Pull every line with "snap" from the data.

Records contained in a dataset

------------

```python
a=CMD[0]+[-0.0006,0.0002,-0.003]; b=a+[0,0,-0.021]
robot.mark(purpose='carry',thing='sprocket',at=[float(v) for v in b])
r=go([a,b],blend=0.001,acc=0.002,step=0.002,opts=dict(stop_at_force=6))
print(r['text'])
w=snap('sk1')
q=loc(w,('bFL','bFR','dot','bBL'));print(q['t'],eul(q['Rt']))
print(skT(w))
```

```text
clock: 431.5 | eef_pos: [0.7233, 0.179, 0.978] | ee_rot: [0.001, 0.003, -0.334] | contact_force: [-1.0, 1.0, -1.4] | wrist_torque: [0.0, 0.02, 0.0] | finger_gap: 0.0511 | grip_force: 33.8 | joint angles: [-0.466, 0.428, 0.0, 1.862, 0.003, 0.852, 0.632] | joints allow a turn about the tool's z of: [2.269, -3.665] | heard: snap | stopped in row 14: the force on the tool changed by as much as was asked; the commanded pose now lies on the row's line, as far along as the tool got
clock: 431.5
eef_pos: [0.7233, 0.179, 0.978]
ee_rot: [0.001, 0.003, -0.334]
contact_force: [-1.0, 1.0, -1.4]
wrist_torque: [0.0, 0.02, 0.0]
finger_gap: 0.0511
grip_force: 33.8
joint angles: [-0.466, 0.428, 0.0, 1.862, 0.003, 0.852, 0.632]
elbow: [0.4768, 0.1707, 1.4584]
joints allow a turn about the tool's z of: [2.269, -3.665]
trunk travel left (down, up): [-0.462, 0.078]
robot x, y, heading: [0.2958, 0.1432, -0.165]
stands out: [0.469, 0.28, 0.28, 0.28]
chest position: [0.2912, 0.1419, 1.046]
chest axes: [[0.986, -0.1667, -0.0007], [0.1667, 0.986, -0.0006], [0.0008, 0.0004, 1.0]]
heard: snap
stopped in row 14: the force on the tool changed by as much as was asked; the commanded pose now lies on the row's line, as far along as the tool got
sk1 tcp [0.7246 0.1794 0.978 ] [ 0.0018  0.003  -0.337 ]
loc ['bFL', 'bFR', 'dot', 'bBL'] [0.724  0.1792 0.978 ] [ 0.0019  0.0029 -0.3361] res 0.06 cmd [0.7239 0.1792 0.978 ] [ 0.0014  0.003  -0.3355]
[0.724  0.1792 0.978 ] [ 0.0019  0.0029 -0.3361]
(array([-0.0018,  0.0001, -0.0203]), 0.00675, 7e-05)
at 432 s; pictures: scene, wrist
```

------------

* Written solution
w=snap('sk1')
clock: 431.5 | eef_pos: [0.7233, 0.179, 0.978] | ee_rot: [0.001, 0.003, -0.334] | contact_force: [-1.0, 1.0, -1.4] | wrist_torque: [0.0, 0.02, 0.0] | finger_gap: 0.0511 | grip_force: 33.8 | joint angles: [-0.466, 0.428, 0.0, 1.862, 0.003, 0.852, 0.632] | joints allow a turn about the tool's z of: [2.269, -3.665] | heard: snap | stopped in row 14: the force on the tool changed by as much as was asked; the commanded pose now lies on the row's line, as far along as the tool got
heard: snap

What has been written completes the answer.